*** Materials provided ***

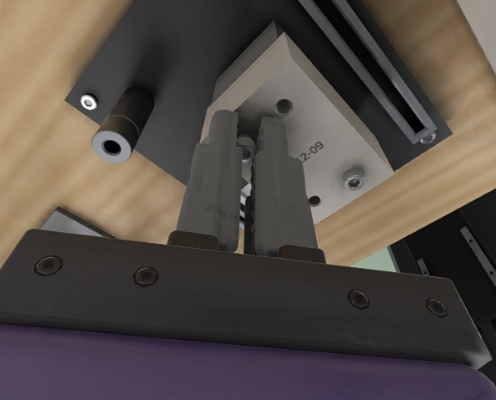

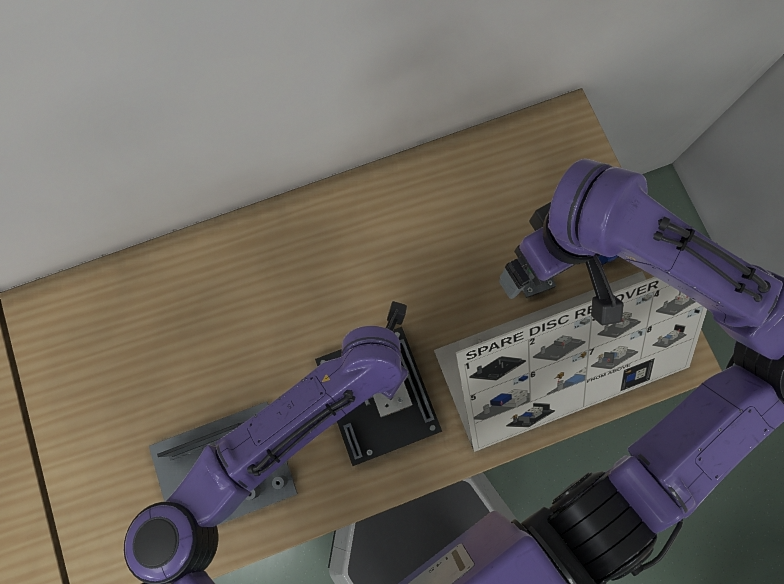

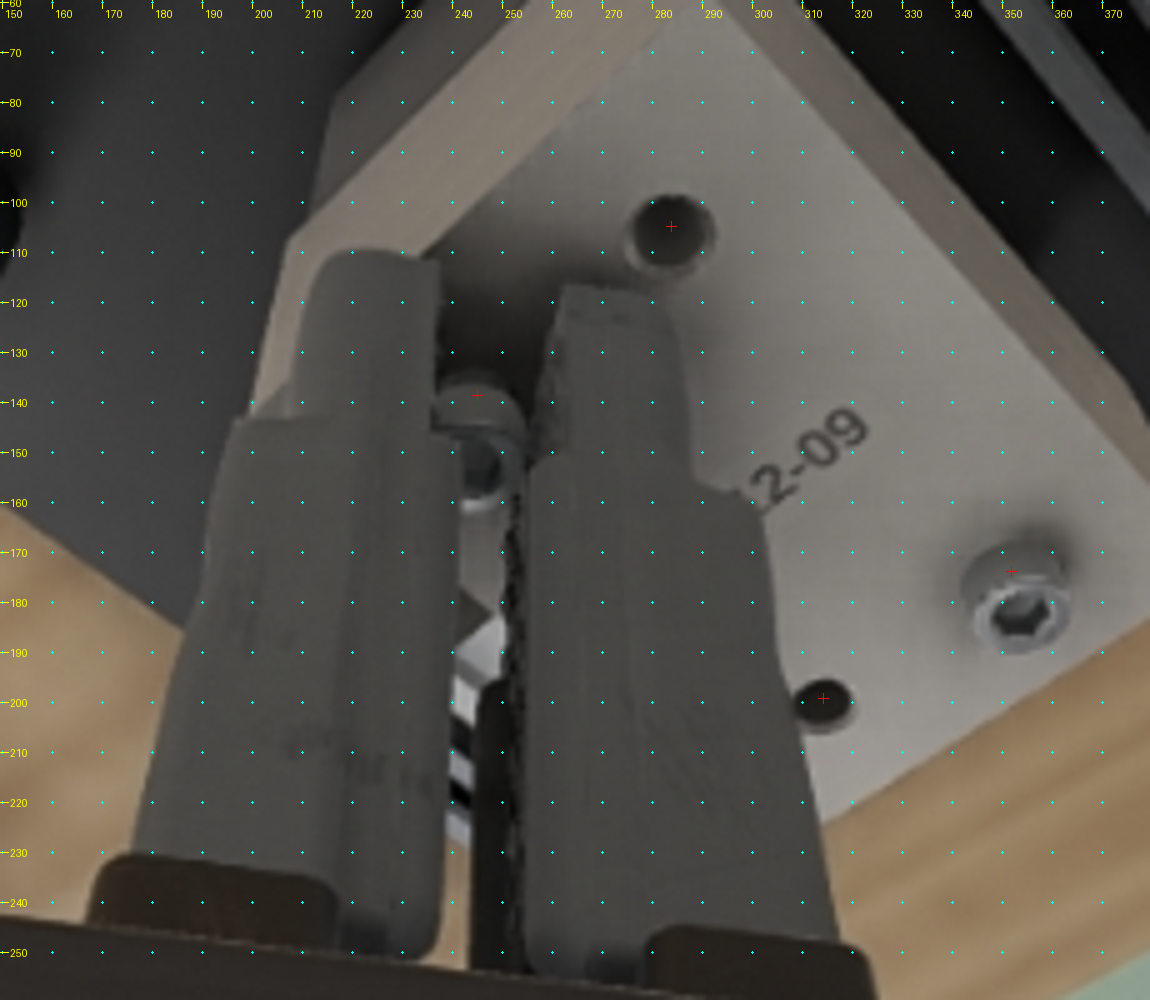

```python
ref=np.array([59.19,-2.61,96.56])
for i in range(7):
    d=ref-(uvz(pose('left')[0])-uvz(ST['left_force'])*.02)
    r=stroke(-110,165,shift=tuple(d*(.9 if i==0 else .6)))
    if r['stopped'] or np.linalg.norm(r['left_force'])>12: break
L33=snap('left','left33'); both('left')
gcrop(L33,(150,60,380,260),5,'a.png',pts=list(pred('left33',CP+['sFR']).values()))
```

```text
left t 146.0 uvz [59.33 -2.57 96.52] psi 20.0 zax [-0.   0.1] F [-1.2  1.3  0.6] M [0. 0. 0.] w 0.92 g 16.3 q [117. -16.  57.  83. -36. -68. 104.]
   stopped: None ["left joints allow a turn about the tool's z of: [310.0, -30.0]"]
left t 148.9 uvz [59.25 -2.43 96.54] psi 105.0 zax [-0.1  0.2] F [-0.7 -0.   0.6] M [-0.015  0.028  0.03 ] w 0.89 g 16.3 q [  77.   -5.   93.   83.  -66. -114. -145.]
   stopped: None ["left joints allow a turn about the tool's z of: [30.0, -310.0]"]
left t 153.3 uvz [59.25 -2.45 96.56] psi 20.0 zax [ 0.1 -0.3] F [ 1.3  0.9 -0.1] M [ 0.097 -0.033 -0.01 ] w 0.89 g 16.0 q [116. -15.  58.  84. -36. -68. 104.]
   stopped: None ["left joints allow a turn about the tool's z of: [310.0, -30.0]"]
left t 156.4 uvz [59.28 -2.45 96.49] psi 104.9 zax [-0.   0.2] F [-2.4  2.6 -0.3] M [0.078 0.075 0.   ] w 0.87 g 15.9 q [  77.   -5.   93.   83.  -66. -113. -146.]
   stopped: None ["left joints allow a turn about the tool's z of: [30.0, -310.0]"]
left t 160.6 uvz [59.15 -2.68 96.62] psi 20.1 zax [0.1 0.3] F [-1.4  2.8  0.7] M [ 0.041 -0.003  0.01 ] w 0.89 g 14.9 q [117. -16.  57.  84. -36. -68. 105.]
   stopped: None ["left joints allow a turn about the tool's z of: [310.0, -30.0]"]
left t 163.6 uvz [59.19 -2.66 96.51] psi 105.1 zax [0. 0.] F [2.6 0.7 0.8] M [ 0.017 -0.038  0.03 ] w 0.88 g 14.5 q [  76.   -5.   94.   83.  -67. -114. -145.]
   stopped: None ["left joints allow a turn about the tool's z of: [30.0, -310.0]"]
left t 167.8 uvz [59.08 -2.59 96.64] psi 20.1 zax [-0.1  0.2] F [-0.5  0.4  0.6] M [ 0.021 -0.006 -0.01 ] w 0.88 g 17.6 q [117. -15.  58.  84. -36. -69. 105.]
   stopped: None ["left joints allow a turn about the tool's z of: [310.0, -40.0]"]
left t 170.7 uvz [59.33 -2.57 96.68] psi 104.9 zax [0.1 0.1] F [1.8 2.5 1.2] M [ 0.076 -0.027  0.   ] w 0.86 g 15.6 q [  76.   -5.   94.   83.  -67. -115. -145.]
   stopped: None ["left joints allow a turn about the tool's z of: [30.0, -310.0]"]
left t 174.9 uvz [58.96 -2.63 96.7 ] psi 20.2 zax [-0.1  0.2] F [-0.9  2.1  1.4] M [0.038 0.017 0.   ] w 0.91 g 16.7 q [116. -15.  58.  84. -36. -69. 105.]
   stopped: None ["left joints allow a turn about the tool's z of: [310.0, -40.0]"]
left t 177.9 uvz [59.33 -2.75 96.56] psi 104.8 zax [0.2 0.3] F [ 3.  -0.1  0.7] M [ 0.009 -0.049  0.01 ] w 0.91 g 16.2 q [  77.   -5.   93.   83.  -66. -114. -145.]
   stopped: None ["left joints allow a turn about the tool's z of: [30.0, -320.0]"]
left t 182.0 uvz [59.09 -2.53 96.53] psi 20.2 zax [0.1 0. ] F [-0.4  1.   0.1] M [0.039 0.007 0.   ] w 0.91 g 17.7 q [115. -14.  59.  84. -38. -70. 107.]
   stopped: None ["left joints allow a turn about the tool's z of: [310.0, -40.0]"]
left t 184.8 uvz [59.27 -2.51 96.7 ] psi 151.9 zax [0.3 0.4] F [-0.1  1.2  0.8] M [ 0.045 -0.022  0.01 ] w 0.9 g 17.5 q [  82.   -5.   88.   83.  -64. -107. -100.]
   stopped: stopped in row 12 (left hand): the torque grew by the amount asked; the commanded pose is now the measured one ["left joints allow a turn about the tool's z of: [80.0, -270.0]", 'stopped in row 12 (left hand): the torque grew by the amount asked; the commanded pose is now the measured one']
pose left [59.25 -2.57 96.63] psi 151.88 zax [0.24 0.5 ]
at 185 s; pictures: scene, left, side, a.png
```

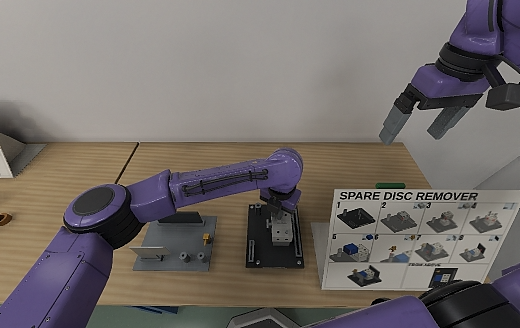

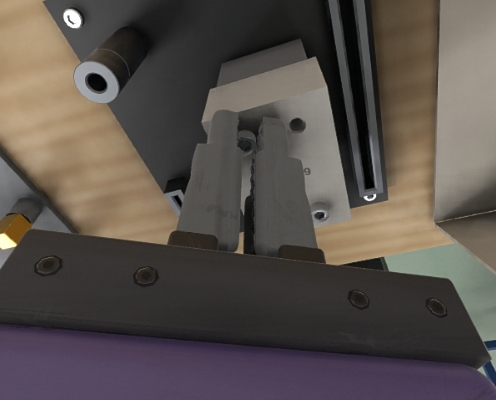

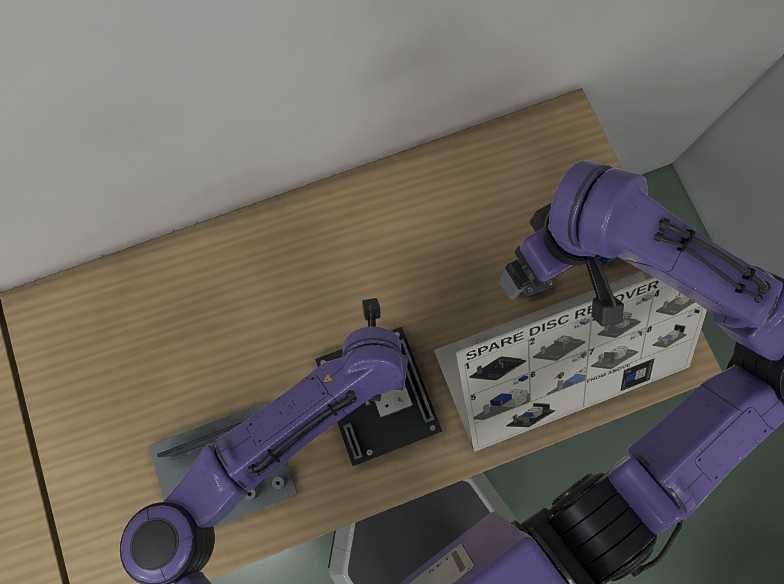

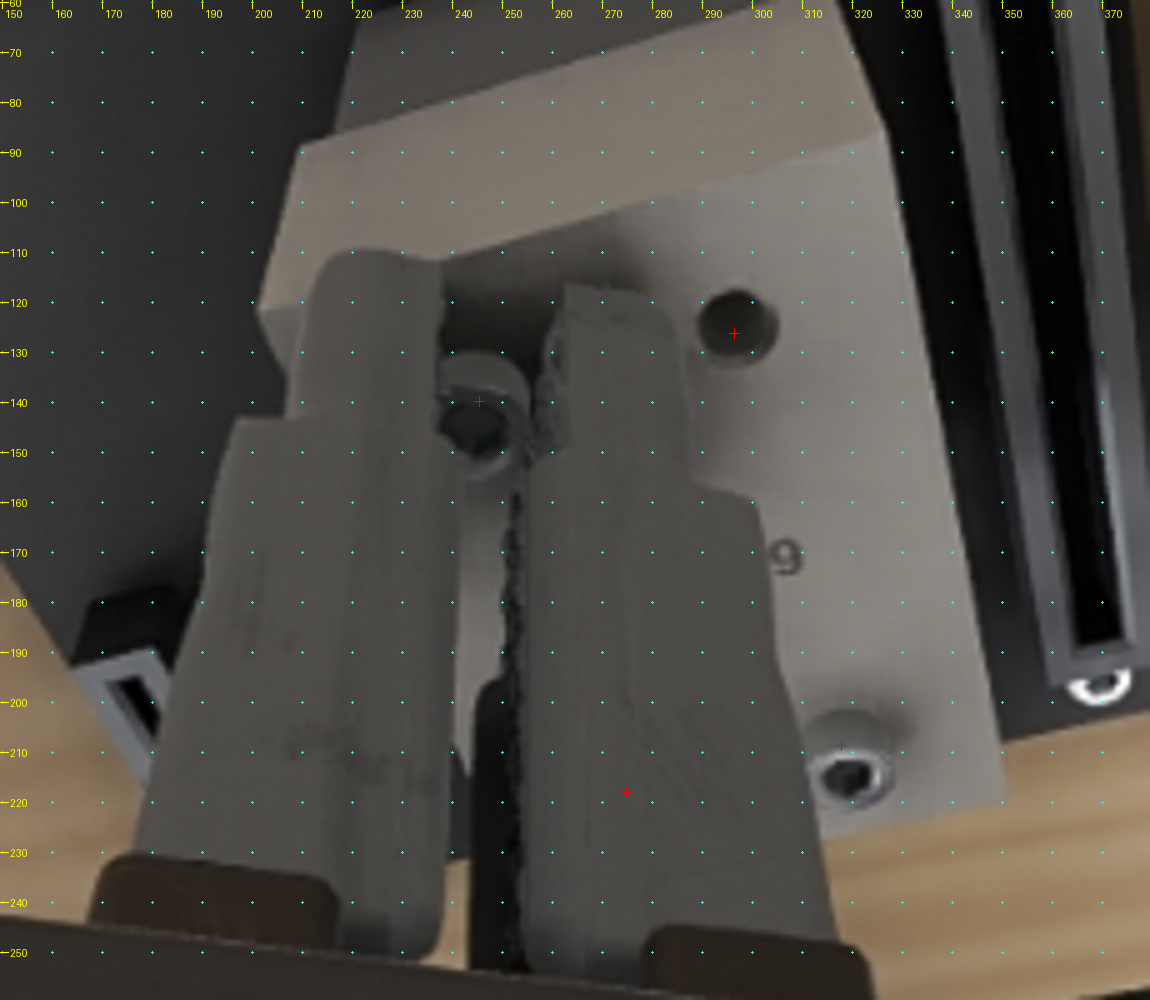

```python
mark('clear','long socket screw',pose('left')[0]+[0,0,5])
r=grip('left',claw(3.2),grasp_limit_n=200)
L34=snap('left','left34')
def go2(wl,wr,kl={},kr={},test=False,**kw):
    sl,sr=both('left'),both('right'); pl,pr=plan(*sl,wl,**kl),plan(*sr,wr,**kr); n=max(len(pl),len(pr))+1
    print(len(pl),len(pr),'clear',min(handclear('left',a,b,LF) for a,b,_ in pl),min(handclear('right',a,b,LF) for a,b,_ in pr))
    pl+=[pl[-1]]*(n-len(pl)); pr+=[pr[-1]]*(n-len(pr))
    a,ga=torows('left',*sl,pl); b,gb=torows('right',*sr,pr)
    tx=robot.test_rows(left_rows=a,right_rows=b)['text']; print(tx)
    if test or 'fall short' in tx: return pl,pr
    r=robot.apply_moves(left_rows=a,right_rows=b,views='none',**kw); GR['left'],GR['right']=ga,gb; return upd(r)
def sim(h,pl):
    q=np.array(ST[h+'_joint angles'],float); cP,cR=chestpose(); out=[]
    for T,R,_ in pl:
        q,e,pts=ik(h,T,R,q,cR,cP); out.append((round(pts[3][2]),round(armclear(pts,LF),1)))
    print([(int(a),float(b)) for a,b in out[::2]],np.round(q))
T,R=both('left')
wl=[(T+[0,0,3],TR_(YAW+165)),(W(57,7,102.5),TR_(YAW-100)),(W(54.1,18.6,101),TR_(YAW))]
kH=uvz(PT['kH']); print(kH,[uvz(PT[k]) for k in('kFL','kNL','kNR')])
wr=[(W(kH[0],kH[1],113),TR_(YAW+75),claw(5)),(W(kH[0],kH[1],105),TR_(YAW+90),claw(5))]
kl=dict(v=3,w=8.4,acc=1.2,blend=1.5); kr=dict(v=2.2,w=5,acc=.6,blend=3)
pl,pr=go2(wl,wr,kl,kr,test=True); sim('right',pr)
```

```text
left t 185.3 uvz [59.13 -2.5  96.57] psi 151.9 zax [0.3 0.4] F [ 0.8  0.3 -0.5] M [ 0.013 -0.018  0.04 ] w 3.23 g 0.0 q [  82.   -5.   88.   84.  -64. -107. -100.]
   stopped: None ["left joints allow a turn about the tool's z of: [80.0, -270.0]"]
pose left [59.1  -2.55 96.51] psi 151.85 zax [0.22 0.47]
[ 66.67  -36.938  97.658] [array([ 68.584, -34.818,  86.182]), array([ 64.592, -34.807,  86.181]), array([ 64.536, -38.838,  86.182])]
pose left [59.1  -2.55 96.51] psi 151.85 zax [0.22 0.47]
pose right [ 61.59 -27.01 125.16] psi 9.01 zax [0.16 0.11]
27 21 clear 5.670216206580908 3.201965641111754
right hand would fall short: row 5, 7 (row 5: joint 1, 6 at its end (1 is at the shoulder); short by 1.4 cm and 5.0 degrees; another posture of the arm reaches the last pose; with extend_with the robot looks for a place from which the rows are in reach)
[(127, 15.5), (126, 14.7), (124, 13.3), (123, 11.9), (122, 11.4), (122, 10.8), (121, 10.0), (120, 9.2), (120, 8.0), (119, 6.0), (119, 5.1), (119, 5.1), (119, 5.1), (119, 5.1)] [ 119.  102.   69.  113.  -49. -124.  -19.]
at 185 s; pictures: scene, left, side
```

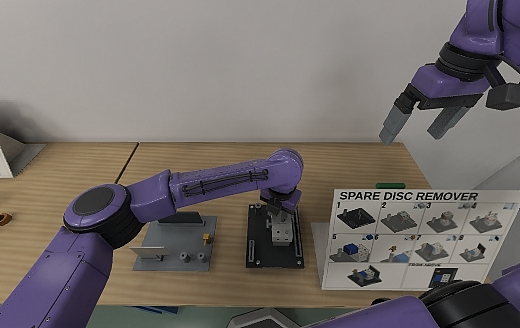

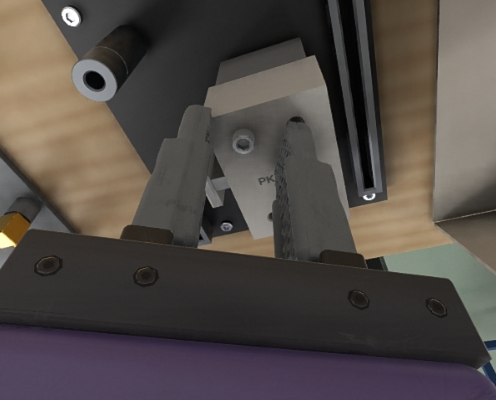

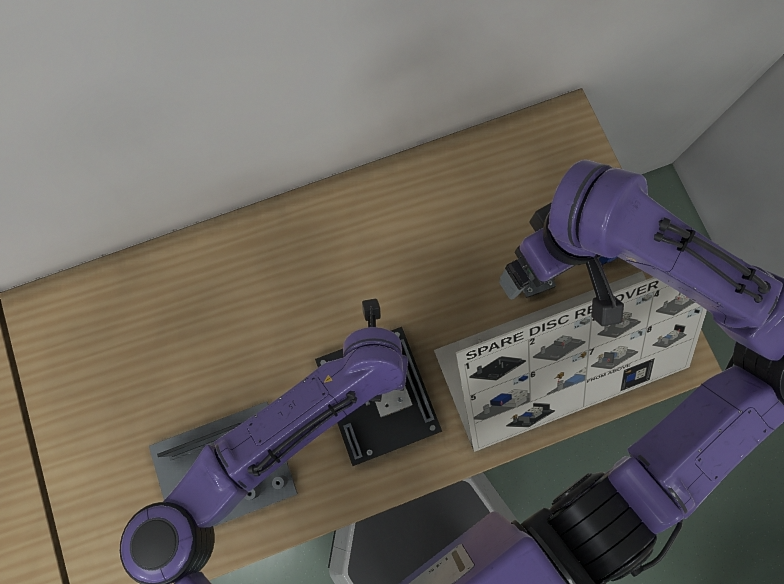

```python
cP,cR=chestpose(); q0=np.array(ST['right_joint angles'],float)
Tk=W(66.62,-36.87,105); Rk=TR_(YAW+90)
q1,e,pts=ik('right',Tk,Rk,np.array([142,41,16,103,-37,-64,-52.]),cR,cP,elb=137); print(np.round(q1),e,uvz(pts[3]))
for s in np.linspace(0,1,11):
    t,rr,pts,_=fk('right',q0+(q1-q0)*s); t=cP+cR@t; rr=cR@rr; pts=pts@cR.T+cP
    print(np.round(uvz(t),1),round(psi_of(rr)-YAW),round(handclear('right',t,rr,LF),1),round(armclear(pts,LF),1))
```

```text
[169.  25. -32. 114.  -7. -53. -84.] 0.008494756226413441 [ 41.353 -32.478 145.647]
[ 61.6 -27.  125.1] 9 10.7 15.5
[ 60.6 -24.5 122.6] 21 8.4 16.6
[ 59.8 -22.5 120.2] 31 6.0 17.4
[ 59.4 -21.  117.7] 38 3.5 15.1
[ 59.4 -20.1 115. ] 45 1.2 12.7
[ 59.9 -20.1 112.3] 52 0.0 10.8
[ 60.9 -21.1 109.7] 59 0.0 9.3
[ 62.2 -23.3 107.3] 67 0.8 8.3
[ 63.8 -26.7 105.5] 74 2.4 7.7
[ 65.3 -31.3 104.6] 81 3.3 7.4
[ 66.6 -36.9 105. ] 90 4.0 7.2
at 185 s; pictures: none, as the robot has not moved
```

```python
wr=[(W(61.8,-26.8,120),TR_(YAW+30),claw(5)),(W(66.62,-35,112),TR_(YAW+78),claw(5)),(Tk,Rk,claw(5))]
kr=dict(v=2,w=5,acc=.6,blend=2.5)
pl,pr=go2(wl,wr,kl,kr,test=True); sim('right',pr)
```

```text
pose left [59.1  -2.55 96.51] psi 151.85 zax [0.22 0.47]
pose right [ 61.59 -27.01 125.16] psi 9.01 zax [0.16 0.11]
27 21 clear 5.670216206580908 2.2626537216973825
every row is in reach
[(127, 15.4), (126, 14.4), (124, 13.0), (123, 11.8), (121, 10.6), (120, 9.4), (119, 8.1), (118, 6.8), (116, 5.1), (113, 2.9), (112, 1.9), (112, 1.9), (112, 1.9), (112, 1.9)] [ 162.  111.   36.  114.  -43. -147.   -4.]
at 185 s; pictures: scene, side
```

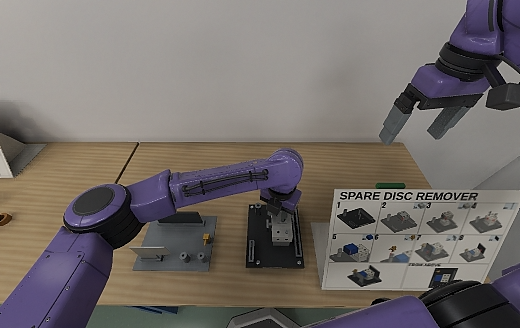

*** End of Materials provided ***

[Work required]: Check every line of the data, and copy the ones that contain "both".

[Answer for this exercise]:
L33=snap('left','left33'); both('left')
    sl,sr=both('left'),both('right'); pl,pr=plan(*sl,wl,**kl),plan(*sr,wr,**kr); n=max(len(pl),len(pr))+1
T,R=both('left')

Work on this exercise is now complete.